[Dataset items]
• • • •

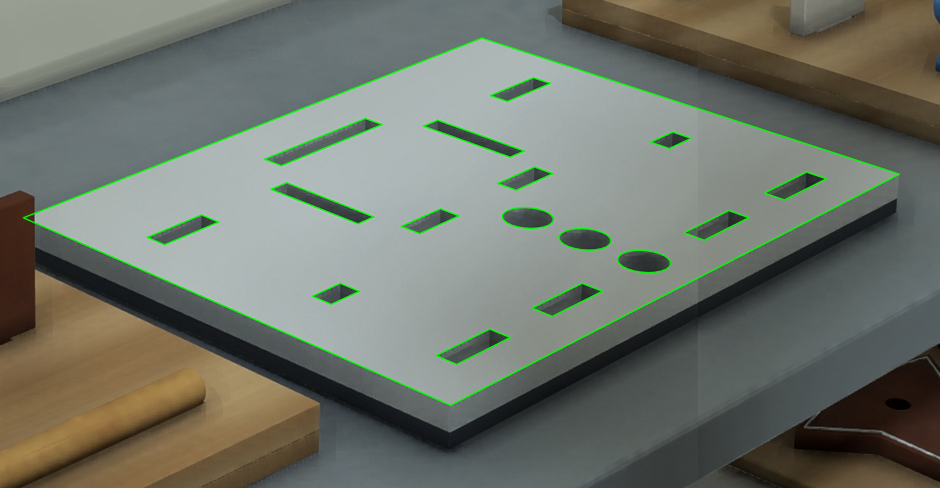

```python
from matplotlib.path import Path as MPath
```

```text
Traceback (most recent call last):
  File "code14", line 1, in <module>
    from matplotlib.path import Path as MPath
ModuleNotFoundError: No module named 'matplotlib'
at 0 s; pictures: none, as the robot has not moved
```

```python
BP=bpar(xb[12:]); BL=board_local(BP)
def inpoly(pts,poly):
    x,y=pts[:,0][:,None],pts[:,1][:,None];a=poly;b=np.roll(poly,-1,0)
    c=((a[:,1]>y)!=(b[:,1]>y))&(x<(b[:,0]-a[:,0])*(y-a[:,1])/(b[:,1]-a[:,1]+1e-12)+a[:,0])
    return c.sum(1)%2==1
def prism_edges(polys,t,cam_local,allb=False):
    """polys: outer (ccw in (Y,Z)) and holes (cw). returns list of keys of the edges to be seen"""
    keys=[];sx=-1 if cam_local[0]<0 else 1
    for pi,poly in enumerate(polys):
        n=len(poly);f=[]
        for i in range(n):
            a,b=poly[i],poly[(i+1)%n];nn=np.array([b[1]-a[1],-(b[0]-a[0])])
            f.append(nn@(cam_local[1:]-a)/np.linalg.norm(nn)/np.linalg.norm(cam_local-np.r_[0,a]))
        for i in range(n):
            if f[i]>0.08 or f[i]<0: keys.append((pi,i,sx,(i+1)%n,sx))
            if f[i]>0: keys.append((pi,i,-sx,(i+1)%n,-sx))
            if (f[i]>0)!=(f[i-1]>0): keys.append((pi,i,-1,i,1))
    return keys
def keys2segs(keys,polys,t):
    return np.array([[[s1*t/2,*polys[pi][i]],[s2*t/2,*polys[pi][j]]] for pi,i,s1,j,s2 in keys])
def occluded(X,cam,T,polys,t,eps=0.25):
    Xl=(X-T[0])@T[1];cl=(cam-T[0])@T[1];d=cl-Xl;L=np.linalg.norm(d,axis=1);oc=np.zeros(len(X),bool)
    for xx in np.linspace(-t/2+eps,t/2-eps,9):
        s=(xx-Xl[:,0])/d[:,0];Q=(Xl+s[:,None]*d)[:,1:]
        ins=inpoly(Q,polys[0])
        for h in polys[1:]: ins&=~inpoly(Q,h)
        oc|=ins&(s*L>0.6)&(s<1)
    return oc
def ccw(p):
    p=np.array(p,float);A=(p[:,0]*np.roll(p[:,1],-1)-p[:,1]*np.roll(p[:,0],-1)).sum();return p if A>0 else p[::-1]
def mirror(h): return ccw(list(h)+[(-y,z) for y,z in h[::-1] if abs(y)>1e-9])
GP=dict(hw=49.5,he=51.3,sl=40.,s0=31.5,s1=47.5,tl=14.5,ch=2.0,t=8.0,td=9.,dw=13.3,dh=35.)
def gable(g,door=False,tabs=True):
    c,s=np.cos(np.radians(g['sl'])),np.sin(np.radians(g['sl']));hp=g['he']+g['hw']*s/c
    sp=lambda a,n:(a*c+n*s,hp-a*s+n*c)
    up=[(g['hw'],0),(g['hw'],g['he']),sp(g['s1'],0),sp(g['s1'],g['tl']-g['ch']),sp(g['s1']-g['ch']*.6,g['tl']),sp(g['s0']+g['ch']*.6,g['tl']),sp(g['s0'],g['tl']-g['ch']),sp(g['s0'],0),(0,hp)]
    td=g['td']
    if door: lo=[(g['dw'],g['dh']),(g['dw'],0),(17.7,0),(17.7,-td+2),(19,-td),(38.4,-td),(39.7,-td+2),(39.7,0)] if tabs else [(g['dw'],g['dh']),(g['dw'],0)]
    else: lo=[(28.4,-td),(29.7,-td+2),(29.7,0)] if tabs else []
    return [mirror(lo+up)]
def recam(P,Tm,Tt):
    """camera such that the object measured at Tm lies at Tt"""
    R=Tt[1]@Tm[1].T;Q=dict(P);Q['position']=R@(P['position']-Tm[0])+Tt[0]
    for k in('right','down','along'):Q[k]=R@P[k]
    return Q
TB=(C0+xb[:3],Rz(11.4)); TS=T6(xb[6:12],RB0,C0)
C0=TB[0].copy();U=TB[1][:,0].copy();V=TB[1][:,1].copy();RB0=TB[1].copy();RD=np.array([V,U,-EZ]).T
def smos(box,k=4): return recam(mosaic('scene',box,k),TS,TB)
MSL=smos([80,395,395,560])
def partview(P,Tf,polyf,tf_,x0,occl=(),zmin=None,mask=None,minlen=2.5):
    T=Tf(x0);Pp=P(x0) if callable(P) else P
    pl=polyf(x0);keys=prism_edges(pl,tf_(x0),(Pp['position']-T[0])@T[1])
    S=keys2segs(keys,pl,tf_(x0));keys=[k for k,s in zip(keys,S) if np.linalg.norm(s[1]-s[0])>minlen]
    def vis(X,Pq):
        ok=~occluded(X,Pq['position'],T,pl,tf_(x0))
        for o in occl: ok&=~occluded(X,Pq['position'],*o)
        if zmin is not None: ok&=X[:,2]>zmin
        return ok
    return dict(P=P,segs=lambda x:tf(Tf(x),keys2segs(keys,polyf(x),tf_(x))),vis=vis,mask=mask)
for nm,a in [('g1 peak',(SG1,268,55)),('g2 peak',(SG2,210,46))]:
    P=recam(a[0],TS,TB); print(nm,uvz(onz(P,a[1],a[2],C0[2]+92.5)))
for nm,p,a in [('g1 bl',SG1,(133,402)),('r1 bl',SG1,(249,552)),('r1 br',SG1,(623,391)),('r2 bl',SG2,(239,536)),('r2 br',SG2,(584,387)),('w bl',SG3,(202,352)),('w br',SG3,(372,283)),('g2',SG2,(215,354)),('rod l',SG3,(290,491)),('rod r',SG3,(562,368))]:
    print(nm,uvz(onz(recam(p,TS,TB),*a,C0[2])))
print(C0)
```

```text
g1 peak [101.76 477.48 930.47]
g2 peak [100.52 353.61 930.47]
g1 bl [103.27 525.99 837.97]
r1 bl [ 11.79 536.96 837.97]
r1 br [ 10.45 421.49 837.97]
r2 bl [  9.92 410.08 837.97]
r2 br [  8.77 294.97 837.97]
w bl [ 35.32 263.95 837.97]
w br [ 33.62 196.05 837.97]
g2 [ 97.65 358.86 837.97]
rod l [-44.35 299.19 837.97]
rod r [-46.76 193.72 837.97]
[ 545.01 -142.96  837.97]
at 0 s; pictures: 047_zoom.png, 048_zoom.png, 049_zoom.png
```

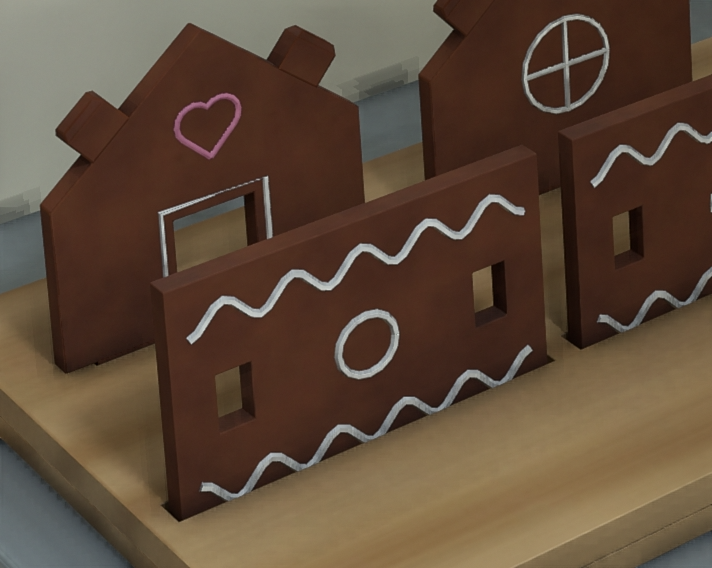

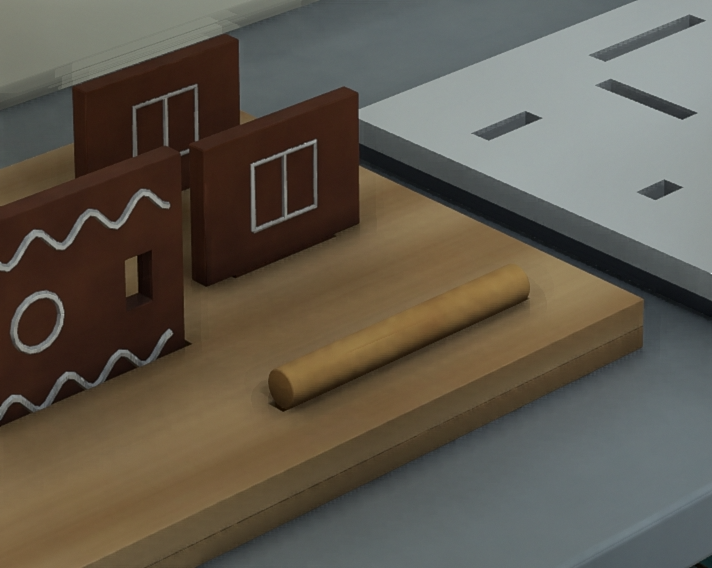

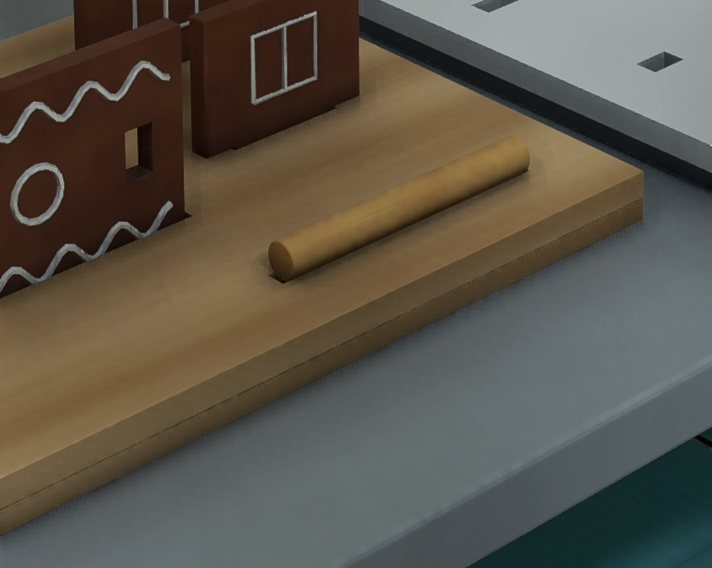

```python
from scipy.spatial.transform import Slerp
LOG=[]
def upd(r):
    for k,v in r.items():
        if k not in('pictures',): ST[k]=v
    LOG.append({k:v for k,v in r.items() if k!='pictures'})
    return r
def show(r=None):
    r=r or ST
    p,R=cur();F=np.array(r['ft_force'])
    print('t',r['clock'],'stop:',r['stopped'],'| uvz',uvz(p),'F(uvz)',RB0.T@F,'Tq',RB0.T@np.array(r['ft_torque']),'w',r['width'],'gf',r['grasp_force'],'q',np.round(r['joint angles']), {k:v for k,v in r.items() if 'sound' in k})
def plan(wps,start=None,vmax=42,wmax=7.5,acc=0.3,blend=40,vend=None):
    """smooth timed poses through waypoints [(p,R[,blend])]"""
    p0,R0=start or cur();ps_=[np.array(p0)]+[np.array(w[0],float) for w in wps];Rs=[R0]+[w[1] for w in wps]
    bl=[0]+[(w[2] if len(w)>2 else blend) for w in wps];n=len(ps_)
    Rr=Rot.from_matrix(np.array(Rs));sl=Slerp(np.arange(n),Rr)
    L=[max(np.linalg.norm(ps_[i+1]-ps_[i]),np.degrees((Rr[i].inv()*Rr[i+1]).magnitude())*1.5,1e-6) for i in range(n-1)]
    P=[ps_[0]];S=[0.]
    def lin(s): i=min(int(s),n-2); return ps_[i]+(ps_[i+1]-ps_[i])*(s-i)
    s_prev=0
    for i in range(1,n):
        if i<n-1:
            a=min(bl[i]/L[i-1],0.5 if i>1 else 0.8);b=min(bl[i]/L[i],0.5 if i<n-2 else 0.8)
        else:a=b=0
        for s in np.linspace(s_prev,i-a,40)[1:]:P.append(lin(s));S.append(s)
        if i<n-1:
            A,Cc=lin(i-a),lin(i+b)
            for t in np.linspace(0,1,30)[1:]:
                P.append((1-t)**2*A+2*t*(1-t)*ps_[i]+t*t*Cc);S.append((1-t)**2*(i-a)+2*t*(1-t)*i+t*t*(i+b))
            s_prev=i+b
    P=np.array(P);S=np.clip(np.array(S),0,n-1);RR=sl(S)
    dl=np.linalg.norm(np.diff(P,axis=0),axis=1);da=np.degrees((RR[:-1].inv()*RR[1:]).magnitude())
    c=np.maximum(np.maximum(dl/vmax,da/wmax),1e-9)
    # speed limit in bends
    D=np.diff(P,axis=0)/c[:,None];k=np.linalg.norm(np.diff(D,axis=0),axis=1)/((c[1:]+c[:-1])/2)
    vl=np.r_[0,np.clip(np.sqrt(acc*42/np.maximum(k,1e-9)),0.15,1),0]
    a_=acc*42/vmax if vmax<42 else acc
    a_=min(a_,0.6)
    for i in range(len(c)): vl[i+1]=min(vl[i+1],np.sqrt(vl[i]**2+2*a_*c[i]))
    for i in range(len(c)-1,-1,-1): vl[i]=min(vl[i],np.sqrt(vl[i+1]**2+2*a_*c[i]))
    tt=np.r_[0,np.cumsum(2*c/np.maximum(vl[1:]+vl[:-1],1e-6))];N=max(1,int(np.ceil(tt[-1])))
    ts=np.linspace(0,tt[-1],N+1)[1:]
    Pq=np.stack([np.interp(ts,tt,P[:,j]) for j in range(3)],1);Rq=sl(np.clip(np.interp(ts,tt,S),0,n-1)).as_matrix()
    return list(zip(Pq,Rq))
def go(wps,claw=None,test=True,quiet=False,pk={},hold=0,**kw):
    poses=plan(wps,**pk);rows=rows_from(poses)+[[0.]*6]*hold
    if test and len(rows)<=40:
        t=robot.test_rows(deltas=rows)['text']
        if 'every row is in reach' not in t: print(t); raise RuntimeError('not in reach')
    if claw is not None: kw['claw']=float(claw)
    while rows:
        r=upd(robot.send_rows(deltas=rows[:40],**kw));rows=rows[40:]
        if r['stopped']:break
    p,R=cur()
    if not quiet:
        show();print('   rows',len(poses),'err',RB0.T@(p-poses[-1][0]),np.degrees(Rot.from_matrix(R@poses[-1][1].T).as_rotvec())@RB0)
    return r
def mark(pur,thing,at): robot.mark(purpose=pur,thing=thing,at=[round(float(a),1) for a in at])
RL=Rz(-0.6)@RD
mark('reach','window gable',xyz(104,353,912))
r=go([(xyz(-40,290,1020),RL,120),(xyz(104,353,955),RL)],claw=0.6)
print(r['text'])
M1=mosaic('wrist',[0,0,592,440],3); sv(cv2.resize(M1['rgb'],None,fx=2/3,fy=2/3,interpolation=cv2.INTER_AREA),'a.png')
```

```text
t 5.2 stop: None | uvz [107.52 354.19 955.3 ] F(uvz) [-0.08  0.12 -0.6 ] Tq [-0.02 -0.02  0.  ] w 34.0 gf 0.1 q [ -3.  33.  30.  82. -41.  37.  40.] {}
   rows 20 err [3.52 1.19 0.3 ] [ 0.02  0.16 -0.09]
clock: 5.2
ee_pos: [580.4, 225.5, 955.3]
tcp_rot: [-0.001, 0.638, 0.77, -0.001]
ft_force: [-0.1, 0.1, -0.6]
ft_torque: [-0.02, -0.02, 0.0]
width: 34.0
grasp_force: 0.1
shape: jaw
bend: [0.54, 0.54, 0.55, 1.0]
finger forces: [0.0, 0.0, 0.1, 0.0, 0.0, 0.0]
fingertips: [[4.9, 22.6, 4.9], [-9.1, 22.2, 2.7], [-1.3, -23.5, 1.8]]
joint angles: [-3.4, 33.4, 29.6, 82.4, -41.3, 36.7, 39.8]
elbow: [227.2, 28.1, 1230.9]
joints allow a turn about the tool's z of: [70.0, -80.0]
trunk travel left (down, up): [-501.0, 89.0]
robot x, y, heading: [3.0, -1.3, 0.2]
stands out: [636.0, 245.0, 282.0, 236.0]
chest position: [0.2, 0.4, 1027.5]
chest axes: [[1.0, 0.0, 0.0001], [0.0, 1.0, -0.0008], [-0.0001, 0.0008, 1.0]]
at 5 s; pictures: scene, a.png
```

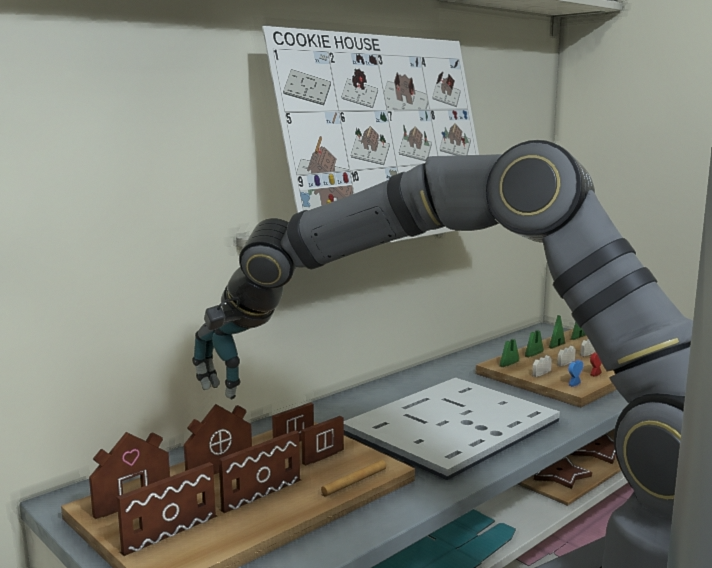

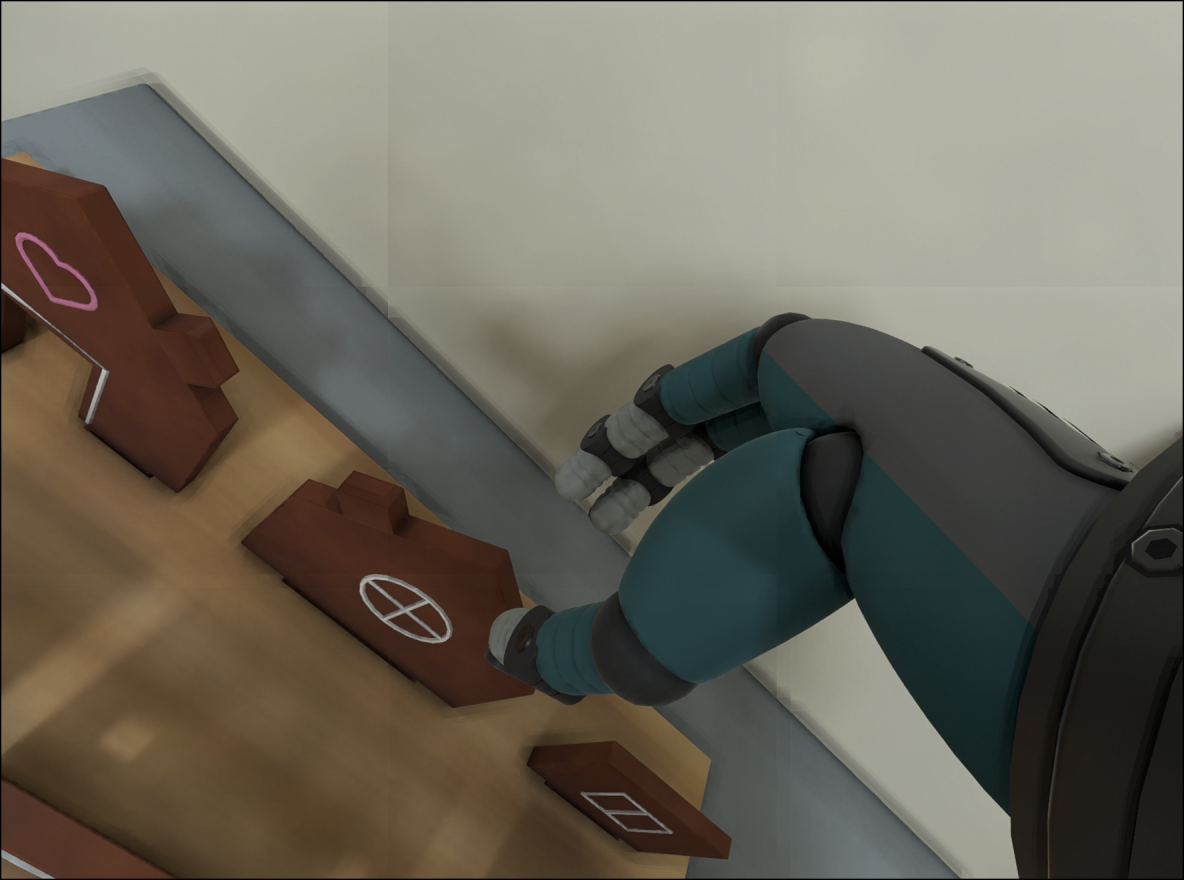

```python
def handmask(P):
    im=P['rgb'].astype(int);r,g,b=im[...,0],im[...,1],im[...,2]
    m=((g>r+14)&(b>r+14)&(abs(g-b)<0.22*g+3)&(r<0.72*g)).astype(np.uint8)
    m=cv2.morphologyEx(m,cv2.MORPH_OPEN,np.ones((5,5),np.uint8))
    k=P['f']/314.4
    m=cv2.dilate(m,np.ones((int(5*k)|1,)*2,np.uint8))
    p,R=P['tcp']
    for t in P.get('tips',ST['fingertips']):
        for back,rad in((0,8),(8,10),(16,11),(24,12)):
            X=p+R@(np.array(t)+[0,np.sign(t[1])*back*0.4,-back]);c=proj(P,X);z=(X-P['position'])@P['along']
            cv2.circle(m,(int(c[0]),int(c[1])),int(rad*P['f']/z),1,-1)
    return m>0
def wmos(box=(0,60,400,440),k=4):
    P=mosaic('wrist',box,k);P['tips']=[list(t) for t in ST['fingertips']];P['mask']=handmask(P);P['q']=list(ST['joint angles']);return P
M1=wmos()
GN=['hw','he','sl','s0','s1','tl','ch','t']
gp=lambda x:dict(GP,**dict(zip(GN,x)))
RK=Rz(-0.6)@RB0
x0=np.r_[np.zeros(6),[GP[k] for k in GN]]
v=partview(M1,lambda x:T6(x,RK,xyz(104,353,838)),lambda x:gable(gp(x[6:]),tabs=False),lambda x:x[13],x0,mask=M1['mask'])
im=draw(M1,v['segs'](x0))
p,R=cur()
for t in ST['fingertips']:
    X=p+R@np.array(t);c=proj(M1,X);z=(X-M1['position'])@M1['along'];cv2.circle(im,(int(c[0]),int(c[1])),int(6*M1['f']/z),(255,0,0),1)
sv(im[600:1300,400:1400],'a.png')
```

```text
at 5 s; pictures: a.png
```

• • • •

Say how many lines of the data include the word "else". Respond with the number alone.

9